To obtain a desired ultraviolet wave length, the fluorescent style tube is most commonly used. The fluorescent tube is an electric discharge device that uses a low pressure mercury vapor arc to generate ultraviolet energy. The ultraviolet energy released in typical, commercially available fluorescent tubes is primarily at the wave length of about 254 nanometers. In general, this ultraviolet energy is converted into other ultraviolet wave lengths by the use of phosphors which have the ability to absorb the ultraviolet energy and re-radiate it in other wave lengths. For example, long wave ultraviolet of about 365 nanometers and mid-range ultraviolet of about 300 nanometers are created by coating the inside of the fluorescent tubes with the proper phosphor(s) which convert the short wave ultraviolet. The envelope of the tube is also typically made of a glass that inhibits the passage of the short wave ultraviolet. To obtain a short wave ultraviolet tube, a special glass that transmits about 254 nanometers is generally used, and no phosphor is required.

In the past ultraviolet irradiation of selected specimens has been accomplished using a single UV range fluorescent tube mounted in either a metal or plastic enclosure. To eliminate extraneous ambient white light generated by the UV tube, a UV transmitting filter/ambient light blocking filter, is typically mounted in front of the UV tube. When it was desired to obtain two UV ranges (wave lengths) from a single enclosure, two UV tubes emitting two levels of UV radiation were generally mounted side by side within the enclosure, and an appropriate filter was placed in front of each tube.

When it was necessary to illuminate a large area with a UV range (wavelength), several fluorescent tubes of the same UV range were typically placed side by side within a large fixture having the proper electrical ballast to power the tubes. In these instances, a large piece of UV transmitting/ambient white light blocking filter was typically placed in an opening through which the UV light was transmitted.

Because of the side by side mounting of the fluorescent tubes in the prior art, UV irradiation devices, the devices were unnecessarily large, bulky, and difficult to transport and store. Further, when the specimen was to be irradiated by several different ranges of UV radiation, either separate fixtures had to be used or fixtures having complex filtering, switching and power supply requirements were needed.

Exemplary of prior art devices of which Applicant is aware that may have some pertinence to the present disclosure, are those disclosed in U.S. Pat. No. 4,015,353, issued to Zarfat, and U.S. Pat. No. 4,002,022, issued to Lopez. The Zarfat patent relates to an advertising display device while the Lopez patent refers to a rotating electro-mechanical sign.

SUMMARY OF THE INVENTION

It is an object of the present invention to provide an apparatus for expeditiously irradiating an object, such as a specimen of material, with ultraviolet radiation at a selected long, short or mid-wave length.

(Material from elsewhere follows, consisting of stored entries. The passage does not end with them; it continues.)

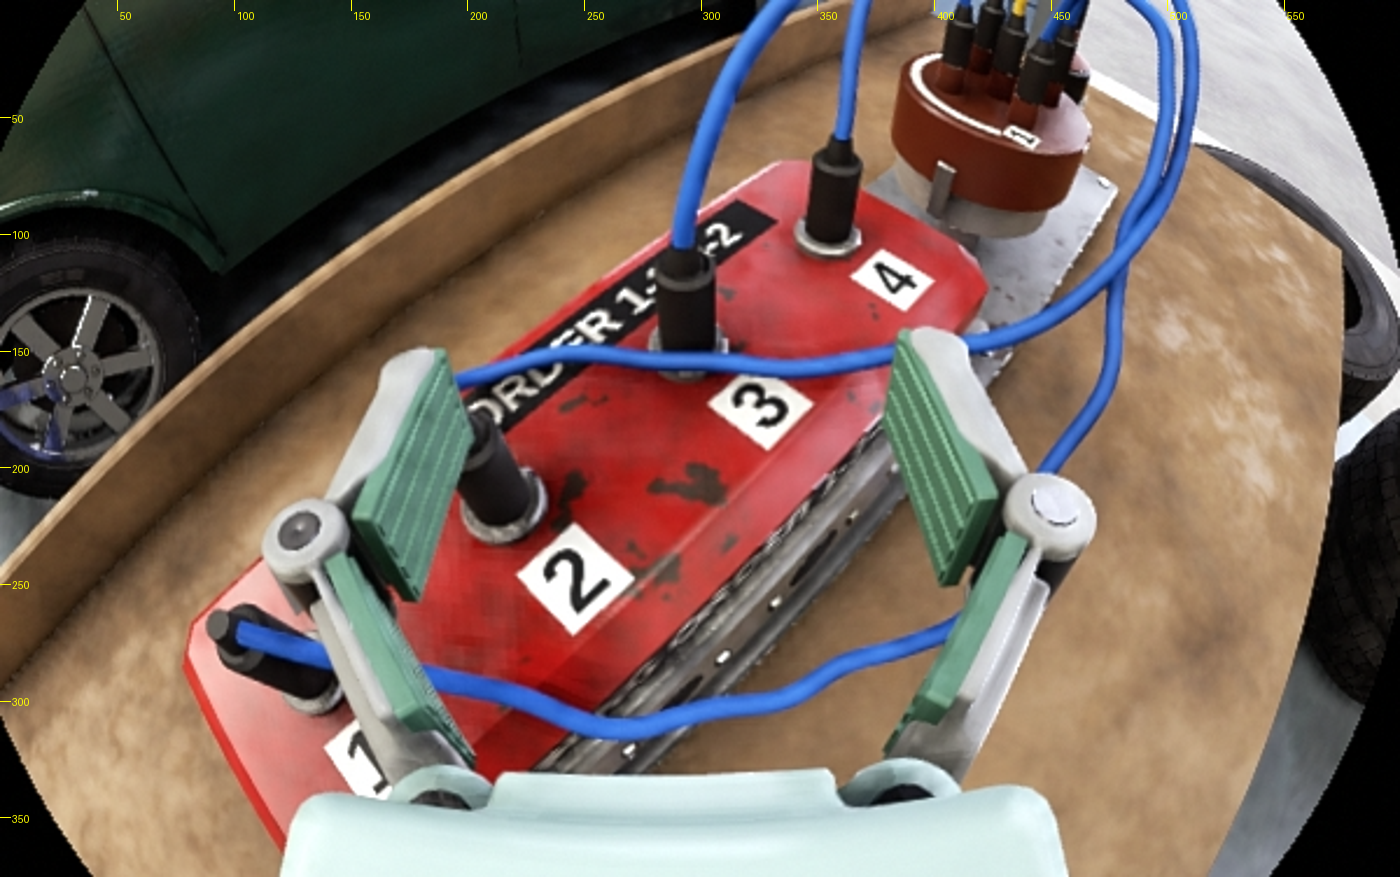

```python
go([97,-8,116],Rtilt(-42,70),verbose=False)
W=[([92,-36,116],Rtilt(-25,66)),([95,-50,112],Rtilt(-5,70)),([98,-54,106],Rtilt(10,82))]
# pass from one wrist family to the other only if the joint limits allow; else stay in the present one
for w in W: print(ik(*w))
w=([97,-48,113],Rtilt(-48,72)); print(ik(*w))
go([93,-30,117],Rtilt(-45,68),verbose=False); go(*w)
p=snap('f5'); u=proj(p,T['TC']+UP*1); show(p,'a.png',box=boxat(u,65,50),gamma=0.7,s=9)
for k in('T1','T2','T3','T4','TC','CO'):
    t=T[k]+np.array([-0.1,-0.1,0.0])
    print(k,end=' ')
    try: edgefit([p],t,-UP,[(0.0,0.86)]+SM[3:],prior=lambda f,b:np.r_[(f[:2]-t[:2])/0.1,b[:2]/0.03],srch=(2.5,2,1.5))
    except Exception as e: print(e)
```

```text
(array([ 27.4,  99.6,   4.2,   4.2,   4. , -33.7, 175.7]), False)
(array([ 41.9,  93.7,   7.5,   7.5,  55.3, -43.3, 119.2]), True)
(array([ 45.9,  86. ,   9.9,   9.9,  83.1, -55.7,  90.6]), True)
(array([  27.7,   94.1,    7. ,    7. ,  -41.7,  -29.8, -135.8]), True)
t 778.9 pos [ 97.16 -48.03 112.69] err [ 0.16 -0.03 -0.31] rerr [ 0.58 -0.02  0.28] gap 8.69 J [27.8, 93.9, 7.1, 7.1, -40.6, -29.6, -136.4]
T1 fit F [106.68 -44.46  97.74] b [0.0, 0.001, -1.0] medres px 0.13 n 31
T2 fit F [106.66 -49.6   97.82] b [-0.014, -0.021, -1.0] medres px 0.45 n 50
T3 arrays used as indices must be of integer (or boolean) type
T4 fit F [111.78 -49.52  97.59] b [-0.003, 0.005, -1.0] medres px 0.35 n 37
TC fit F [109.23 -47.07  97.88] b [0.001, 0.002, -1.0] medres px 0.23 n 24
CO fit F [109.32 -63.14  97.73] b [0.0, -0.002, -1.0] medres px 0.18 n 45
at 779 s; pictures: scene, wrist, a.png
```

More particularly, the apparatus of the invention comprises a plurality of ultraviolet sources, each emitting radiation at a different wave length, which are mounted within a rotatable array so that a selected one of the sources can be moved into alignment with the specimen and automatically energized by merely rotating the array.

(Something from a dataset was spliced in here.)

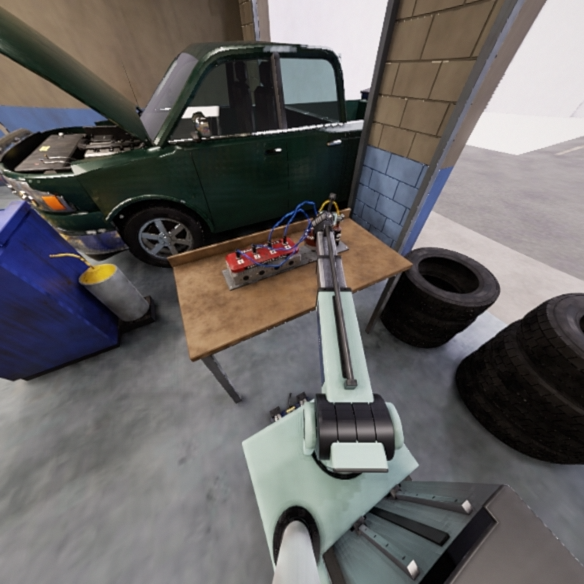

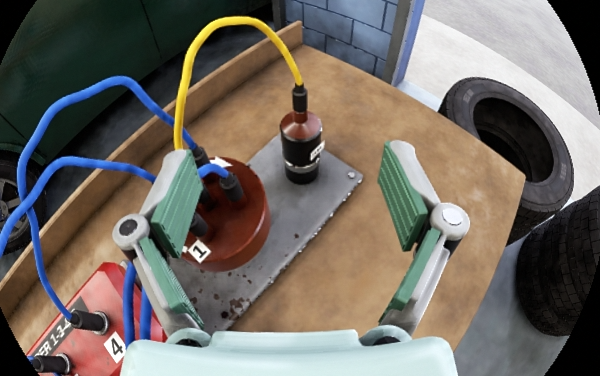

Another object of the invention is to provide an apparatus of the aforementioned character in which the sources of ultraviolet radiation comprise fluorescent tubes, each emitting ultraviolet radiation at a selected wave length.

Another object of the invention is to provide an apparatus as described in the preceding paragraphs in which the specimen can be irradiated with ultraviolet radiation at a selected wave length between about 254 nanometers and about 365 nanometers.

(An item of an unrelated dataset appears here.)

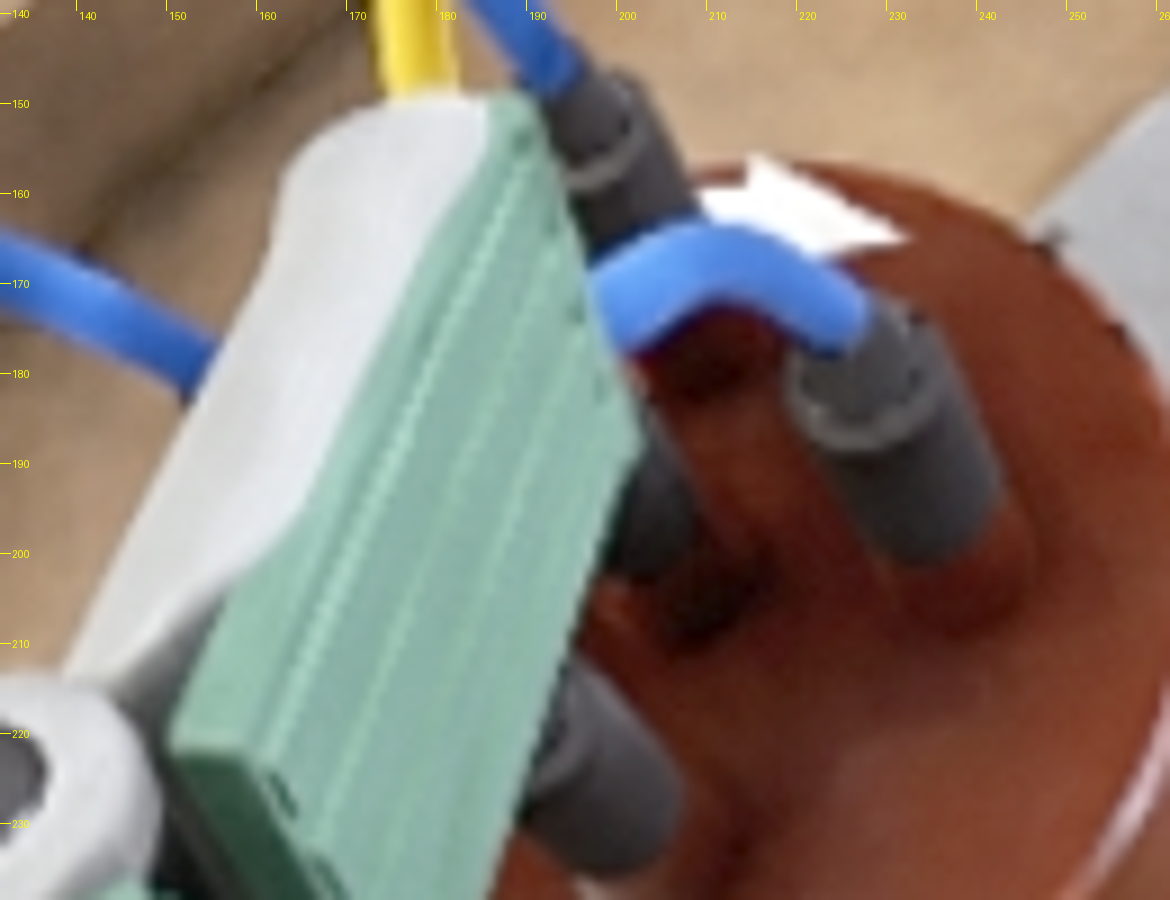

Still another object of the invention is to provide an apparatus of the class described which includes strategically located reflectors for reflecting the ultraviolet radiation in a direction toward the specimen.

Another object of the invention is to provide an apparatus as described in the preceding paragraphs in which a filter for blocking interfering light from the sources can be interposed between the specimen and the energized source.

Yet another object of the invention is to provide an apparatus of the character described which is compact, light weight, inexpensive and easy to use.

BRIEF DESCRIPTION OF THE DRAWINGS

FIG. 1 is a generally perspective view of one form of the apparatus of the present invention.

FIG. 2 is a cross-sectional side view of the apparatus shown in FIG. 1.

FIG. 3 is a cross-sectional view taken along lines 3--3 of FIG. 2.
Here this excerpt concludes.